A recurring technical pattern could spell trouble ahead for the broader stock market.
Whenever financial stocks broke below their 200-day moving average, the negative momentum eventually spilled over to the S&P 500 — and the historical data shows the damage typically deepens the further out you look.
Financial Stocks Break Below Key Resistance Line: Pain Ahead?
The Financial Select Sector SPDR Fund (NYSE:XLF) — which tracks the performance of banks, insurance companies, and other financial institutions — crossed below its 200-day moving average on Feb. 12, 2026.
Over the past decade, these technical breakdowns have frequently coincided with bearish momentum in the broader S&P 500 ETF Trust (NYSE:SPY).
In simple terms, when the financial sector comes under pressure, it often pulls the wider market lower with it.
Chart: S&P 500’s Big Selloffs Followed XLF’s 200-Day Moving Average Breakdown

Why This Breakdown Is Different From the Others
According to John Roque, a technical analyst at 22V Research, since 2018, every time the MACD — a momentum indicator measuring whether a trend is accelerating or decelerating — deteriorated simultaneously in both the S&P 500 and the financial sector, a significant market decline has followed.
“Since 2018, it’s always been right to be cautious when momentum for the S&P and financials is weakening simultaneously. It’s happening again now,” Roque said in a recent note to clients.
What makes the current episode stand out is the sequence.
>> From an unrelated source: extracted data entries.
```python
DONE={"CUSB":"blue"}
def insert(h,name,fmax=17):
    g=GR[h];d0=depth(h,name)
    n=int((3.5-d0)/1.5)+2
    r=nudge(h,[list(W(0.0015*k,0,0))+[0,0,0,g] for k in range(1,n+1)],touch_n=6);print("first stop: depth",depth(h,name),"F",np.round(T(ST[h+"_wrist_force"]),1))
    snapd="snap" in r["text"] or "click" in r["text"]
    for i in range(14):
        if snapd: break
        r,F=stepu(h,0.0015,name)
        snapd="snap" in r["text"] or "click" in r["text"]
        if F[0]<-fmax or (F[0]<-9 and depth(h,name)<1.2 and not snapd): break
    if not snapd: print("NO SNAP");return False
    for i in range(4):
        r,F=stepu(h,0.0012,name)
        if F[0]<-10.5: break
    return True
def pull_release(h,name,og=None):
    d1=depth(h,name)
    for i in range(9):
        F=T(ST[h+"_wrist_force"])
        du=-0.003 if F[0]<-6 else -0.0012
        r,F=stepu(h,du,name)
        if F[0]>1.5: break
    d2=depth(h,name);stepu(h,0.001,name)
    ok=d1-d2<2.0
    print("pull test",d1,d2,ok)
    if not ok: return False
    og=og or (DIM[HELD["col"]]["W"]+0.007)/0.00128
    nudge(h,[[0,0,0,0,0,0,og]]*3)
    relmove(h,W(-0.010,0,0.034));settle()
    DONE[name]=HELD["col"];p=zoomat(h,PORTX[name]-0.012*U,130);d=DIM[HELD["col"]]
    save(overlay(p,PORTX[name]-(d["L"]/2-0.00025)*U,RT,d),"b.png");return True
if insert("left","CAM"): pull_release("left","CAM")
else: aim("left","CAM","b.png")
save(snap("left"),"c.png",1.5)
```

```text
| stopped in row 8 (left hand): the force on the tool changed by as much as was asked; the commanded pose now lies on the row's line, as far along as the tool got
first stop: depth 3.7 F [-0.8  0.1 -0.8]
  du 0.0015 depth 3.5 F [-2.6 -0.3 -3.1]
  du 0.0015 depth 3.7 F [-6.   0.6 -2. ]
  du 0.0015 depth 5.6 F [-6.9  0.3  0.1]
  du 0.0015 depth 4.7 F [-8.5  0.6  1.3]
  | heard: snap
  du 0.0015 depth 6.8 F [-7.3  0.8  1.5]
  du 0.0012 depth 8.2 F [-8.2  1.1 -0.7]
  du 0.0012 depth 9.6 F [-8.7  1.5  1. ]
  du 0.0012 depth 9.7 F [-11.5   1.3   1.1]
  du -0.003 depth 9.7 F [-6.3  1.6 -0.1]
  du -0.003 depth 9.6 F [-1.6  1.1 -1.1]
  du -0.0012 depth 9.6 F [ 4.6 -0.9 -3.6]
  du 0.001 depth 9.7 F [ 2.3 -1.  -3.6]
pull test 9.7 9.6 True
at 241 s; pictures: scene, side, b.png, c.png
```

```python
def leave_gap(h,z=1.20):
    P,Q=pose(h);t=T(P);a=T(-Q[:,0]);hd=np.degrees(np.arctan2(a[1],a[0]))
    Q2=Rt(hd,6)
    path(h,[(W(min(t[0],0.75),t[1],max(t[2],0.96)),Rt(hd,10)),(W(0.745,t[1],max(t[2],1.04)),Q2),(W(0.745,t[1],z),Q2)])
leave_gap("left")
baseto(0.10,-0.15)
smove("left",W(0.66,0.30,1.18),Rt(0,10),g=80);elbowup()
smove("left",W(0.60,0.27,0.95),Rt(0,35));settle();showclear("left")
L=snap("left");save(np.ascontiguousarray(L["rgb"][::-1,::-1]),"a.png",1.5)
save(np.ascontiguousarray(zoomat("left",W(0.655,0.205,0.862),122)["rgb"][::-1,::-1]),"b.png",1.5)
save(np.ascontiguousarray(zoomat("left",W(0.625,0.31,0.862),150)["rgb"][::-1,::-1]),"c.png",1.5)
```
The easy explanation is that oil caused the financial sector selloff: Iran war, Strait of Hormuz disruption, $100 oil, inflation fears, financials down.
But Roque notes that XLF broke below its 200-day moving average before the first U.S. strike on Iran on Feb. 28.
Goldman Sachs Group Inc. (NYSE:GS) hit an all-time high of $970.75 on Jan. 15. By March 13, it had fallen to $782.21 — a decline of nearly 19% in under two months, while the broader S&P 500 had pulled back only around 5% from its peak.
For the first time in over 30 years, the financial sector entered a correction exceeding 10% from peak before the broad market had even pulled back 5%.
Private Credit: The Stress Beneath The Surface
The XLF breakdown is the visible signal. Underneath it, a less visible stress is building in the $2 trillion private credit market — pools of money that lend directly to businesses outside the public bond markets.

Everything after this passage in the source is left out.